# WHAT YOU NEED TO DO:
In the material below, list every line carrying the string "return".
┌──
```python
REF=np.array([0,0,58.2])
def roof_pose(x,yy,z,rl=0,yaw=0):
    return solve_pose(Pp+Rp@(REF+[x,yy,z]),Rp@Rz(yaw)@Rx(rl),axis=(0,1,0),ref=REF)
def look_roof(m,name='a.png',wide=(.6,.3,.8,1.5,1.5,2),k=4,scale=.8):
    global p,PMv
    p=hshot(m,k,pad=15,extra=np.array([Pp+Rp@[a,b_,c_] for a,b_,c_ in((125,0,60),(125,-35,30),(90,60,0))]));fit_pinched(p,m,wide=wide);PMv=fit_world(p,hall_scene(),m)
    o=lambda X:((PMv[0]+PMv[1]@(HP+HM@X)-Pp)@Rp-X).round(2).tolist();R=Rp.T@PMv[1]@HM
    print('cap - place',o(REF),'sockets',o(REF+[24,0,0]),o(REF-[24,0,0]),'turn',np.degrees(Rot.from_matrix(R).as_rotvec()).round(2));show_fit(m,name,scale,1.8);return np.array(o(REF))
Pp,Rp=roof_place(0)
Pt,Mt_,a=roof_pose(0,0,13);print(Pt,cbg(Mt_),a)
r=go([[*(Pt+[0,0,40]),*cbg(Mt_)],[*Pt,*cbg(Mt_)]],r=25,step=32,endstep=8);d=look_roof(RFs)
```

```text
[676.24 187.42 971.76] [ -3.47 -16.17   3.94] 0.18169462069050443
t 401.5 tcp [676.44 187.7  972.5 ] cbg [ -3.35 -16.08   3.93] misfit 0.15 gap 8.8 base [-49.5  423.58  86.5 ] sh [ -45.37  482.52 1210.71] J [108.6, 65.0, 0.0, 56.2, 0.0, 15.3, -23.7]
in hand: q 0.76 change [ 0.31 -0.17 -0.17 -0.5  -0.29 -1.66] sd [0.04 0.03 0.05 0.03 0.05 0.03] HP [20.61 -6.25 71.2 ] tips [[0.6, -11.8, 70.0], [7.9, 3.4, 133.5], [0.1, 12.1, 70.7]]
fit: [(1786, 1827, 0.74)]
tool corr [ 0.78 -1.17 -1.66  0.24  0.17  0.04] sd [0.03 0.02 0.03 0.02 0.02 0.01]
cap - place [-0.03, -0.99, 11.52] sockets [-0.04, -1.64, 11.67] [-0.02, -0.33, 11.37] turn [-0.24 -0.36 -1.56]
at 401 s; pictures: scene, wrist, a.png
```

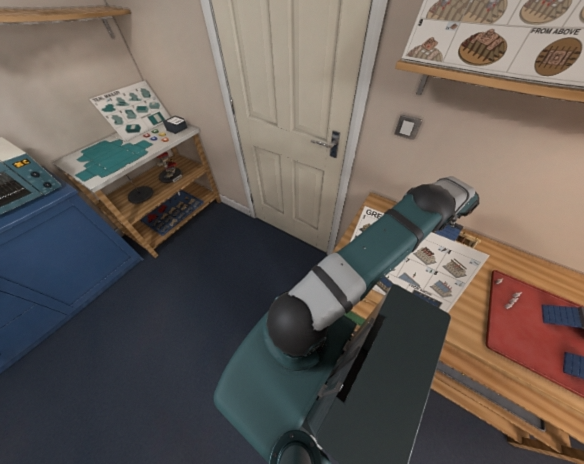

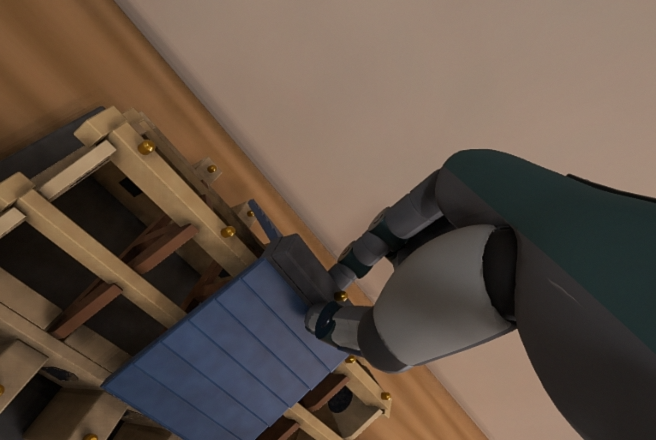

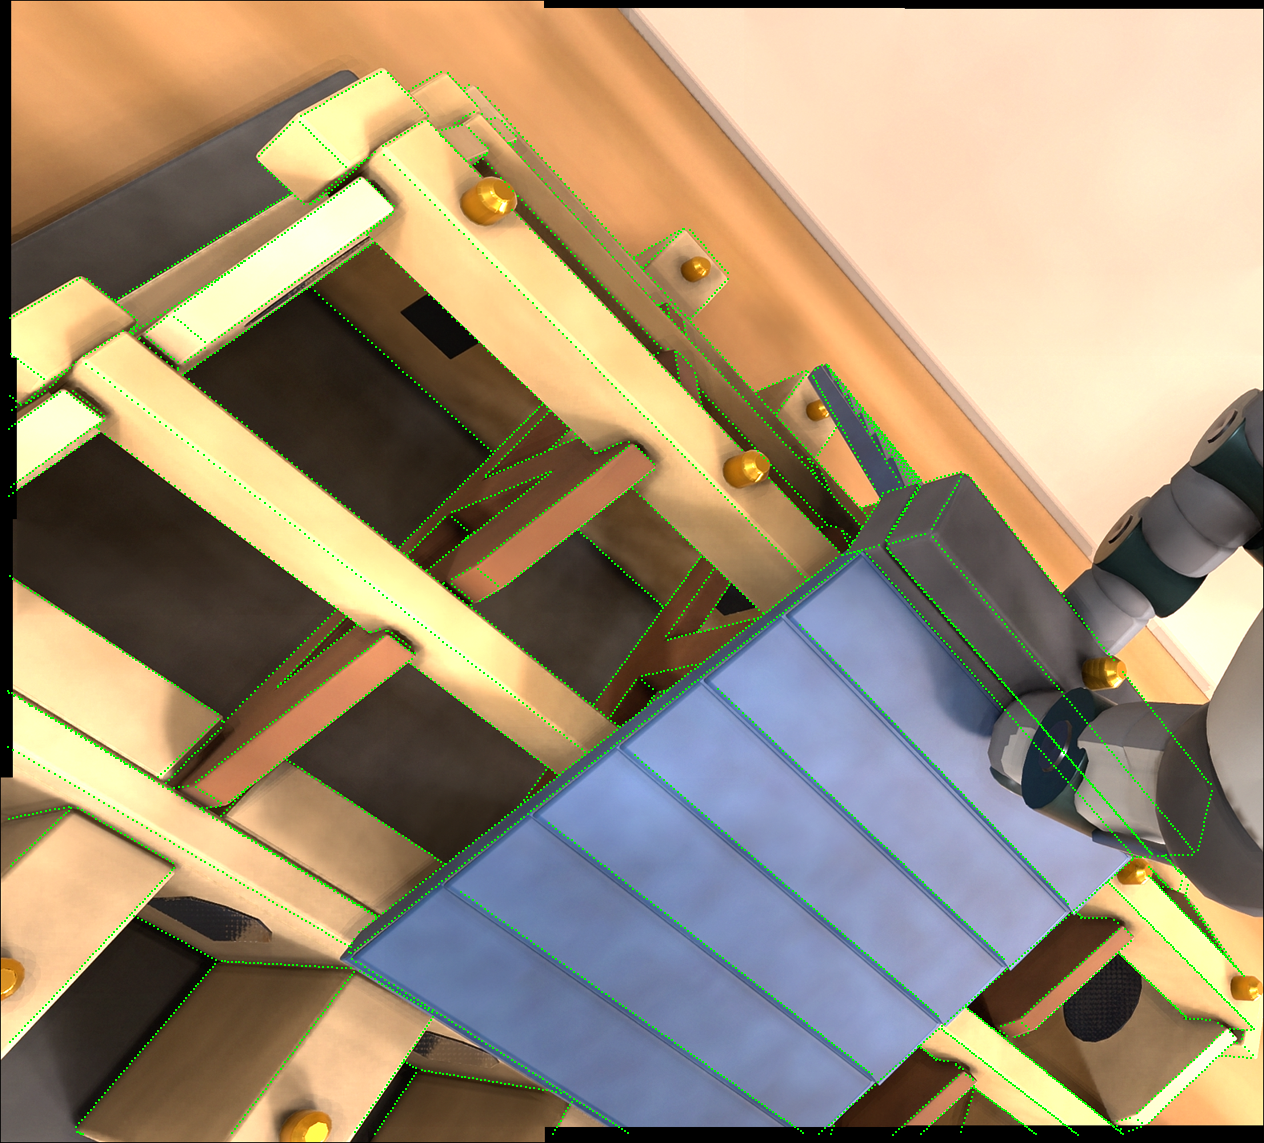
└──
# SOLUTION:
    return solve_pose(Pp+Rp@(REF+[x,yy,z]),Rp@Rz(yaw)@Rx(rl),axis=(0,1,0),ref=REF)
    print('cap - place',o(REF),'sockets',o(REF+[24,0,0]),o(REF-[24,0,0]),'turn',np.degrees(Rot.from_matrix(R).as_rotvec()).round(2));show_fit(m,name,scale,1.8);return np.array(o(REF))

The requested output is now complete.